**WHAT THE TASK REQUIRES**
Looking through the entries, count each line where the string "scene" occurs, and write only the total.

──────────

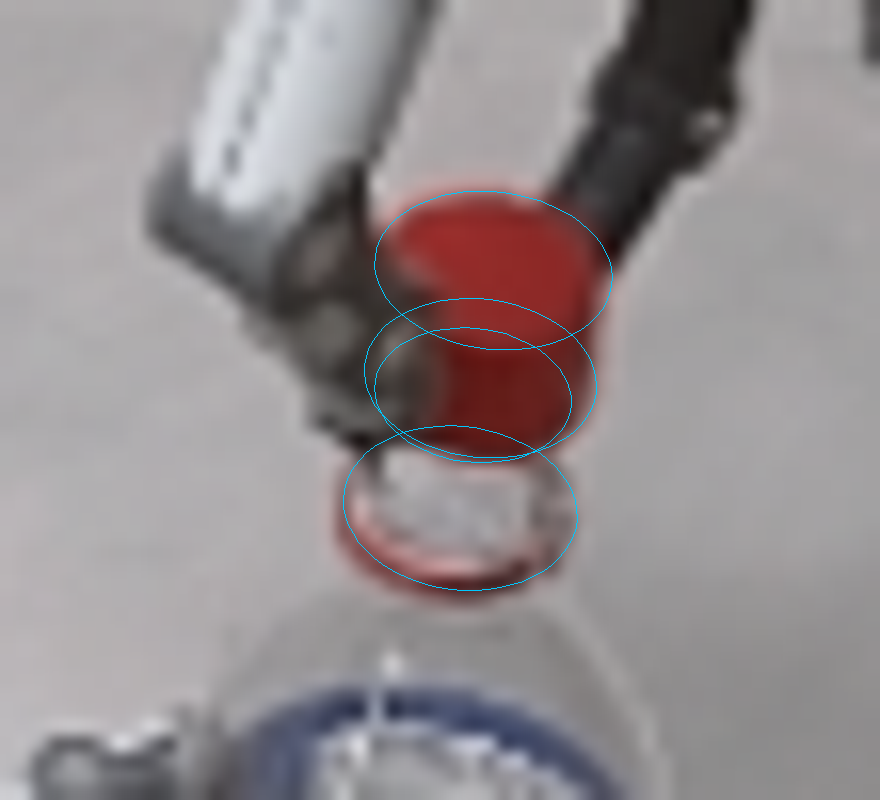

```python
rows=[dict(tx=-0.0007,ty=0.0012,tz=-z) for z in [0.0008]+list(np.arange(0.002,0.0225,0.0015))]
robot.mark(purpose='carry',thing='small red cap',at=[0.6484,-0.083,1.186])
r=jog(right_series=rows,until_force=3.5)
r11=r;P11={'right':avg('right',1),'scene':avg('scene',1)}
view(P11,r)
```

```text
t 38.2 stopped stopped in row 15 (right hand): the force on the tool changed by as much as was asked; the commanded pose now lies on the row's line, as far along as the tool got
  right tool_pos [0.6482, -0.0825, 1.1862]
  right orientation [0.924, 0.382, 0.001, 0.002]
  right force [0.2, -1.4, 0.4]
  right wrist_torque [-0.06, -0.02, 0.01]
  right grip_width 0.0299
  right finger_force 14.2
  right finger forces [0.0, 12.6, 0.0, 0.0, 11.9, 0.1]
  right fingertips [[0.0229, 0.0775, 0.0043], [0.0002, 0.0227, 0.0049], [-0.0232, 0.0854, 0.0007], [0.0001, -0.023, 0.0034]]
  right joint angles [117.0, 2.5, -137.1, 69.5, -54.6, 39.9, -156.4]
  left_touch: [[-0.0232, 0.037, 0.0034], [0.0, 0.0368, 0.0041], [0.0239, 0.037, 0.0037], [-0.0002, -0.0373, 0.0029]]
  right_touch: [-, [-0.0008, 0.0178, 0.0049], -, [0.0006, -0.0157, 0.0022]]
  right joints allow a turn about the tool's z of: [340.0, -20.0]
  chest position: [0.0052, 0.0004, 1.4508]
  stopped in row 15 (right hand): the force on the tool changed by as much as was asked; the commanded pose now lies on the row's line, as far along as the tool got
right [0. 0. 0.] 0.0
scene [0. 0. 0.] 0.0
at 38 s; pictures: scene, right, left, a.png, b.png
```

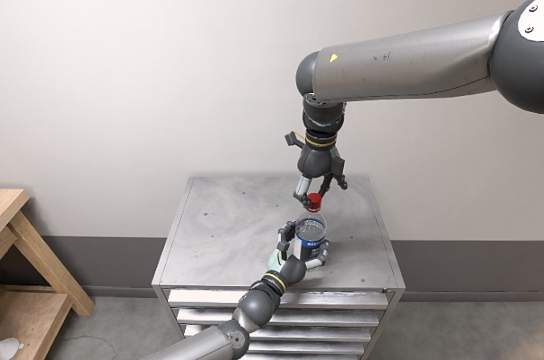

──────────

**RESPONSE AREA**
3